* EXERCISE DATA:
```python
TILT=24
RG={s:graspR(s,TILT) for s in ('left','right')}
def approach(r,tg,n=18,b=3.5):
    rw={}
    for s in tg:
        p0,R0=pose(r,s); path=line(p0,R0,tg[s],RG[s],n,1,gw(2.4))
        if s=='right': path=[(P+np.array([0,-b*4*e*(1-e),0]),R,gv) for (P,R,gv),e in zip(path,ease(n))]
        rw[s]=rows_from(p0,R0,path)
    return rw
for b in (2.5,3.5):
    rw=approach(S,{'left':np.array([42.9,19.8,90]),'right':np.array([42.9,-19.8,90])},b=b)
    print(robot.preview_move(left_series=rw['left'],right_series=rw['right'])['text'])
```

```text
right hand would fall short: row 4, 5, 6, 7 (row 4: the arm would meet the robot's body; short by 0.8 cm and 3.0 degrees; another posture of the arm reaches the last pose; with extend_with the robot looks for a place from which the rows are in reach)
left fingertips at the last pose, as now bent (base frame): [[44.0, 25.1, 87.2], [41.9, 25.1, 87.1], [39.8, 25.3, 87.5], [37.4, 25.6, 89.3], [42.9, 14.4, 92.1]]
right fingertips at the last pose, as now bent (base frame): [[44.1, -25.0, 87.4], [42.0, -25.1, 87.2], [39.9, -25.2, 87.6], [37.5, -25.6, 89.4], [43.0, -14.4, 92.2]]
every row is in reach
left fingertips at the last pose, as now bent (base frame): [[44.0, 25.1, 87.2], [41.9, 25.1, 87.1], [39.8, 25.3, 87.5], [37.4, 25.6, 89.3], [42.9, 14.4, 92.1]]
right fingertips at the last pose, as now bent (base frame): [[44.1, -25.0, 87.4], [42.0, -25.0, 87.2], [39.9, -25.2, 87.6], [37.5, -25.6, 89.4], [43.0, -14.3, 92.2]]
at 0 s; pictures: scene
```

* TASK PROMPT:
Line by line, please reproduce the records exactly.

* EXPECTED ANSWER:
```python
TILT=24
RG={s:graspR(s,TILT) for s in ('left','right')}
def approach(r,tg,n=18,b=3.5):
    rw={}
    for s in tg:
        p0,R0=pose(r,s); path=line(p0,R0,tg[s],RG[s],n,1,gw(2.4))
        if s=='right': path=[(P+np.array([0,-b*4*e*(1-e),0]),R,gv) for (P,R,gv),e in zip(path,ease(n))]
        rw[s]=rows_from(p0,R0,path)
    return rw
for b in (2.5,3.5):
    rw=approach(S,{'left':np.array([42.9,19.8,90]),'right':np.array([42.9,-19.8,90])},b=b)
    print(robot.preview_move(left_series=rw['left'],right_series=rw['right'])['text'])
```

```text
right hand would fall short: row 4, 5, 6, 7 (row 4: the arm would meet the robot's body; short by 0.8 cm and 3.0 degrees; another posture of the arm reaches the last pose; with extend_with the robot looks for a place from which the rows are in reach)
left fingertips at the last pose, as now bent (base frame): [[44.0, 25.1, 87.2], [41.9, 25.1, 87.1], [39.8, 25.3, 87.5], [37.4, 25.6, 89.3], [42.9, 14.4, 92.1]]
right fingertips at the last pose, as now bent (base frame): [[44.1, -25.0, 87.4], [42.0, -25.1, 87.2], [39.9, -25.2, 87.6], [37.5, -25.6, 89.4], [43.0, -14.4, 92.2]]
every row is in reach
left fingertips at the last pose, as now bent (base frame): [[44.0, 25.1, 87.2], [41.9, 25.1, 87.1], [39.8, 25.3, 87.5], [37.4, 25.6, 89.3], [42.9, 14.4, 92.1]]
right fingertips at the last pose, as now bent (base frame): [[44.1, -25.0, 87.4], [42.0, -25.0, 87.2], [39.9, -25.2, 87.6], [37.5, -25.6, 89.4], [43.0, -14.3, 92.2]]
at 0 s; pictures: scene
```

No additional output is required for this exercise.